Bank of England Bank of England, Photo: Images George Rex Flickr / cropped from original / licensed under CC BY-SA 2.0, linked at bottom of article

Dominic Alexander explains why the Bank of England’s response to inflation will be disastrous, particularly for working people

The Bank of England raised interest rates by 0.25% this Thursday (6/5/22), following the US equivalent, the Federal Reserve’s even more aggressive 0.5% hike the previous day. The argument is that this is necessary in order to control the rapid rise in inflation. The Bank of England warns that the change ‘will take time to work’, admitting that in the immediate term ‘inflation will keep rising this year’.

In other words, things will get worse before they get better, on the assumption that this policy will work at all even in the long run. In the shorter term, it will make borrowing more expensive, with an impact both on households with debt, and on business investment. The risk is that this will push the economy into recession, but even if, technically, that point is not reached, the whole aim is to slow the economy. This means less expansion, and so more unemployment, and downward pressure on wages. It will not mean curbing the bumper profits of energy companies. Indeed, the point is to protect capitalist assets against the pressure of inflation, which is seen as the greater danger than recession.

This is at a time when prices of the basics, food and energy, are rising catastrophically, and many are already facing desperate circumstances, but, as always in a capitalist economy, the orthodoxy is that living standards must take the hit, if the crisis is to be fixed.
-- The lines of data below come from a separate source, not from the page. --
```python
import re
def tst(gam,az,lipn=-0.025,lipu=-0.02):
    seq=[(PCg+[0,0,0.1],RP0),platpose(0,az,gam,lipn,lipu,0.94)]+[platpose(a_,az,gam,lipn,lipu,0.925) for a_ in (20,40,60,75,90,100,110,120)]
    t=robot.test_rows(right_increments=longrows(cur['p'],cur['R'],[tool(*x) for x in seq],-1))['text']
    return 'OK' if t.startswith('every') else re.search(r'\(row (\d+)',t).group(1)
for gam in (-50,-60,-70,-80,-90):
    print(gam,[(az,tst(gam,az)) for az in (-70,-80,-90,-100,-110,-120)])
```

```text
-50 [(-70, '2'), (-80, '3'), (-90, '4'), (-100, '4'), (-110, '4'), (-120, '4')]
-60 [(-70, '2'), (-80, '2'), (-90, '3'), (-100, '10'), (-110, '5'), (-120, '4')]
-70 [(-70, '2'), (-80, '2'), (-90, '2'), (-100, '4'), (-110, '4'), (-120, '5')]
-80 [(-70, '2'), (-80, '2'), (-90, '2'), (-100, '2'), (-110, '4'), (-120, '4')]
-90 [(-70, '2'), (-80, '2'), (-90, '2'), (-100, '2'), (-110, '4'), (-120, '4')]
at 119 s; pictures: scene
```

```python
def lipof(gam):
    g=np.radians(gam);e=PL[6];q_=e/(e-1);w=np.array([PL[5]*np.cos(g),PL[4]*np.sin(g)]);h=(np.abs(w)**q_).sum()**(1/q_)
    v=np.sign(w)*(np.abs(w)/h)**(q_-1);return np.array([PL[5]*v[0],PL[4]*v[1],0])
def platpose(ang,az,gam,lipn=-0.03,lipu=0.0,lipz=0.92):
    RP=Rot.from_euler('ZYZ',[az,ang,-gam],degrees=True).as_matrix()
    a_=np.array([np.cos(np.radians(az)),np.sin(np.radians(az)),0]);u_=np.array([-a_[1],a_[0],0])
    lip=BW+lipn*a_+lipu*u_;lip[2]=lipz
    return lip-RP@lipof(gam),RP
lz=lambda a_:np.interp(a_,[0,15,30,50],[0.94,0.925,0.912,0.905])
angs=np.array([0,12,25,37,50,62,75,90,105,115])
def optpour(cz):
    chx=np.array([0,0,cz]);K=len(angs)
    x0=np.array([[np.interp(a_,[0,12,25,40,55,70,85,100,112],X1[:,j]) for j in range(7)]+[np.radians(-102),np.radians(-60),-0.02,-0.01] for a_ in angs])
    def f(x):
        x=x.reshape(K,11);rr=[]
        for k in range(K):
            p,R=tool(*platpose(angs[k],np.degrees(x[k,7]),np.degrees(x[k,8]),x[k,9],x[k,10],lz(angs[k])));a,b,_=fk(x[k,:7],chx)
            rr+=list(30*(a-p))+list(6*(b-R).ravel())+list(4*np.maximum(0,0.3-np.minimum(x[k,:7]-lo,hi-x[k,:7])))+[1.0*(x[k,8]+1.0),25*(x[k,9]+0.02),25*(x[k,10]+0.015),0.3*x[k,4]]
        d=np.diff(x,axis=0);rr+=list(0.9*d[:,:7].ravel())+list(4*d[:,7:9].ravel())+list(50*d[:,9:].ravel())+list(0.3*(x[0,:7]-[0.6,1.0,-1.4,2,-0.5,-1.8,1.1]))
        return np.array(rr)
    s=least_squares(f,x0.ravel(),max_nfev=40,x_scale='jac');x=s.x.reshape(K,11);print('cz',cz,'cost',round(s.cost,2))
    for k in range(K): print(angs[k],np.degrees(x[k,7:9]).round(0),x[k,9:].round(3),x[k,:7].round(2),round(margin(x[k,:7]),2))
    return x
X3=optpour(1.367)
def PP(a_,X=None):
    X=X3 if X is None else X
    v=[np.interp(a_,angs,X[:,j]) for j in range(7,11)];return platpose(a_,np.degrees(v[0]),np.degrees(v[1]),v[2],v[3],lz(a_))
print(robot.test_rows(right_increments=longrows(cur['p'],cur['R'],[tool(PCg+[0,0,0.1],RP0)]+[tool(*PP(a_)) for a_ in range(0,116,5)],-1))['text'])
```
The explanations we’re given in this instance are that inflation is the result either of demand outstripping supply (Keynesianism), or that money has become too cheap, due to excessive government spending (Monetarism). Neither theory is an adequate explanation of what is happening now.

It should be evident to all that it is supply problems, due to energy-price rises, logistical disruptions, and now the war in Ukraine, that are currently fuelling inflation. Raising interest rates will not alleviate any of these factors. So why is it being touted as the answer? At one level, the reason lies in the limitations of mainstream economic theory.

Orthodox explanations of inflation

Central bankers’ monetary policy has been singularly ineffective in recent years. After the 2008 crash, ever greater interest-rate cuts, and money creation (‘quantitative easing’) were meant to make investment cheaper, and therefore encourage growth. This did not happen, with companies preferring to hoard capital rather than risk it in a situation where returns seemed likely to be low. This policy invited the derisive epithet that it was ‘pushing on a piece of string’, because the action was having little or no impact on its object. However, it was not without effects, because it did fuel the asset boom: rising stock-market prices, property prices and so on. It is just that these rises were speculative rather than driving any economic growth which would raise profitability. Underlying the growth of all that fictitious capital was economic stagnation.

Before the pandemic forced extraordinary support measures, the economic indications were that the global economy was once again heading towards outright recession, rather than simply low growth. Measures to prevent collapse during lockdowns, inadequate as they were, did stave off that prospect, but since governments have been withdrawing those supports, the system began to lurch into a new crisis.

For mainstream Keynesians, the present inflationary problem is the result of ‘pent-up’ demand due to covid. This is the standard theory that inflation is caused by excess demand, and that suppressing demand (reducing wages and the standard of living), will reign in inflation, and fix the problem. For the monetarists, it was excessive government spending that was the problem, but that amounts to the same effect: raise interest rates to shrink the economy, in order that it will re-balance.

Notice that orthodox economics, whichever its hue, always comes up with the same answer. In ‘normal’ circumstances, if an economy is growing, the danger is that inflation will jump forward, so to restrain it, demand must be contained. Therefore wages and living standards must be prevented from rising. In the converse situation, when the economy is contracting, then it is wise to take action which will encourage inflation, to make investment cheaper. This can only work so long as wage rises don’t eat up the space those poor, hard-pressed capitalists have for expansion. Since capitalism is always in a cycle of rising or falling growth, there is never a time when orthodoxy won’t decry the danger of wages being too high.

The judgement of history

That is just reality, and there is no alternative, orthodoxy will sternly reply. Yet, do mainstream explanations of inflation actually stand up? They do not, and history has already demonstrated this. In the ‘stagflation’ of the 1970s, a situation that was supposed to be impossible occurred; a period of low growth was accompanied by dramatically rising inflation. Keynesian demand-management failed, and monetarism arrived as an alternative, instituting the series of attacks on workers and the welfare state that we call ‘neoliberalism’. However, monetarism never adequately explained the situation in the 1970s, any more than it does now. It simply mobilised the political and economic forces of capital to engage in a class war that reduced the power of labour to fight for a better share of the social surplus.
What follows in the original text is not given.